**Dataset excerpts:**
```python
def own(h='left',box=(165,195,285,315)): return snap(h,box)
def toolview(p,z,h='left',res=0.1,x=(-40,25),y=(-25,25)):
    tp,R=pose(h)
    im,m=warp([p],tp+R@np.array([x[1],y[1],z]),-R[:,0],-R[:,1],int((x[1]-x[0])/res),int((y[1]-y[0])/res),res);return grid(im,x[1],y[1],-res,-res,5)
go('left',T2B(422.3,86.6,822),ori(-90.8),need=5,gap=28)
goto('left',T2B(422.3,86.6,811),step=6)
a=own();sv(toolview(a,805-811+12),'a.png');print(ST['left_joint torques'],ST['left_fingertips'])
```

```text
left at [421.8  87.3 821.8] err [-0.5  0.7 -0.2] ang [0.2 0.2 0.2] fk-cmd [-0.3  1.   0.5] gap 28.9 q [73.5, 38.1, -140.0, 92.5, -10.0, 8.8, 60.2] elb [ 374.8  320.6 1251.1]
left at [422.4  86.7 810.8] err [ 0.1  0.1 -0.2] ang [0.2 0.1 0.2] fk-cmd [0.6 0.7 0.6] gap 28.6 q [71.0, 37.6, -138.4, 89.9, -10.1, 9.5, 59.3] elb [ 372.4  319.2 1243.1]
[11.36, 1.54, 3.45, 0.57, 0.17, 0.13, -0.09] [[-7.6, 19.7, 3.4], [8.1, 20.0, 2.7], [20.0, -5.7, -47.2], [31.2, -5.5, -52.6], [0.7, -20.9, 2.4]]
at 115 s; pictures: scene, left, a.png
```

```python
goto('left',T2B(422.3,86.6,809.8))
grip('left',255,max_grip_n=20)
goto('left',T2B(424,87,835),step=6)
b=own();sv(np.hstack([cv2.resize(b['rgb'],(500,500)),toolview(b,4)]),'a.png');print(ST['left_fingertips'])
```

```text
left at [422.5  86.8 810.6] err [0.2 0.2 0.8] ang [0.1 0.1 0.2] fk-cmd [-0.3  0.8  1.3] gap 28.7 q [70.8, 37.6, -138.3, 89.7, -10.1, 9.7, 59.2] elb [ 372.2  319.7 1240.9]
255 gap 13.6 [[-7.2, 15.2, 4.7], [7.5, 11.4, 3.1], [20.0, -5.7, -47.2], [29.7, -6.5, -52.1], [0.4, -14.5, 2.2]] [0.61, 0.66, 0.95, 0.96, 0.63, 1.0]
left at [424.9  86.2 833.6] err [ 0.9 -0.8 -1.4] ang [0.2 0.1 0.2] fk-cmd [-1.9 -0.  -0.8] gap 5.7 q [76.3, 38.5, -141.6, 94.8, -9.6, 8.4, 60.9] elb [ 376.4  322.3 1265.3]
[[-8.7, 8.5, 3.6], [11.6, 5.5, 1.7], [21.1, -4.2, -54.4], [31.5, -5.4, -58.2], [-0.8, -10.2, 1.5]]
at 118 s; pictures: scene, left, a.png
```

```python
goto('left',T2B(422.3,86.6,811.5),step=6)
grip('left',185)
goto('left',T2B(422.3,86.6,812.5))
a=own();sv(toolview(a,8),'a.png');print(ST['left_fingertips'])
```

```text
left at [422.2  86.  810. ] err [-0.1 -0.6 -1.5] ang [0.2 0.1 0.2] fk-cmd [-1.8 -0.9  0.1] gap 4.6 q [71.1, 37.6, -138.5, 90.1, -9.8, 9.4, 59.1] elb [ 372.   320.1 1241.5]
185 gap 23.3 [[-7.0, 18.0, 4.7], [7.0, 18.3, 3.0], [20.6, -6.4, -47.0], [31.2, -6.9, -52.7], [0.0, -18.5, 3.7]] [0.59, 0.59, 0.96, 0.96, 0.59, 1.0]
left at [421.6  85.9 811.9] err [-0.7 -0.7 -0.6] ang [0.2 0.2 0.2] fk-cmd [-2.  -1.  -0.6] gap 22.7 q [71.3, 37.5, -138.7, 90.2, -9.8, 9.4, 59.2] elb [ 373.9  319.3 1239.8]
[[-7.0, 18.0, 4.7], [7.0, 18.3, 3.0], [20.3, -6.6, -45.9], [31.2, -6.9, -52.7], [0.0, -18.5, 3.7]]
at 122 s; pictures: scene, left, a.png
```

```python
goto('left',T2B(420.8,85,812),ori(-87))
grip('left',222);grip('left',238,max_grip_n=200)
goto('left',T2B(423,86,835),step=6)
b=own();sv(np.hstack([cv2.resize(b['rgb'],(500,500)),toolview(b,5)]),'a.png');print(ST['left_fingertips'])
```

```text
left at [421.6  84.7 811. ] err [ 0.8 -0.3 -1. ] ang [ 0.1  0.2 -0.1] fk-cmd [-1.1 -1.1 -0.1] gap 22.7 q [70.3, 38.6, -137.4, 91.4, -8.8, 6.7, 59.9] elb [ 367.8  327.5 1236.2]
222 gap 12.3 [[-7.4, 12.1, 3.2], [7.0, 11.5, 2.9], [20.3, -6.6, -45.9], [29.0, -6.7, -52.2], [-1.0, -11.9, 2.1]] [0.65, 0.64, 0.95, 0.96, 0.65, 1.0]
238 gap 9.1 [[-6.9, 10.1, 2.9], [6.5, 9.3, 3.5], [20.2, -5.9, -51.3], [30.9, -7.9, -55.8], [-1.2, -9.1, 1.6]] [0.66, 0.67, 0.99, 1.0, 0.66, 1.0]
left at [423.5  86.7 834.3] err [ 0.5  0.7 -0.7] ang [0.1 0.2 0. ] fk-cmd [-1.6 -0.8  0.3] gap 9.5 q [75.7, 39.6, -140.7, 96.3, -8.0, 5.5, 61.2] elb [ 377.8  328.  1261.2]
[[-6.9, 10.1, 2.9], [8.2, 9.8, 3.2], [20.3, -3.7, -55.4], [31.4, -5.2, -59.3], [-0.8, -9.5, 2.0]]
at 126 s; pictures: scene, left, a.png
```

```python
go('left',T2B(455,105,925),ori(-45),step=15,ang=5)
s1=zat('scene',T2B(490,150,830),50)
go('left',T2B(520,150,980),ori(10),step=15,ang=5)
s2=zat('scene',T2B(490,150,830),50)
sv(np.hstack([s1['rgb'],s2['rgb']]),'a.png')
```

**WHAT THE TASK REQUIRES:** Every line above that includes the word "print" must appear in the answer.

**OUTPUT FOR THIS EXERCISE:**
a=own();sv(toolview(a,805-811+12),'a.png');print(ST['left_joint torques'],ST['left_fingertips'])
b=own();sv(np.hstack([cv2.resize(b['rgb'],(500,500)),toolview(b,4)]),'a.png');print(ST['left_fingertips'])
a=own();sv(toolview(a,8),'a.png');print(ST['left_fingertips'])
b=own();sv(np.hstack([cv2.resize(b['rgb'],(500,500)),toolview(b,5)]),'a.png');print(ST['left_fingertips'])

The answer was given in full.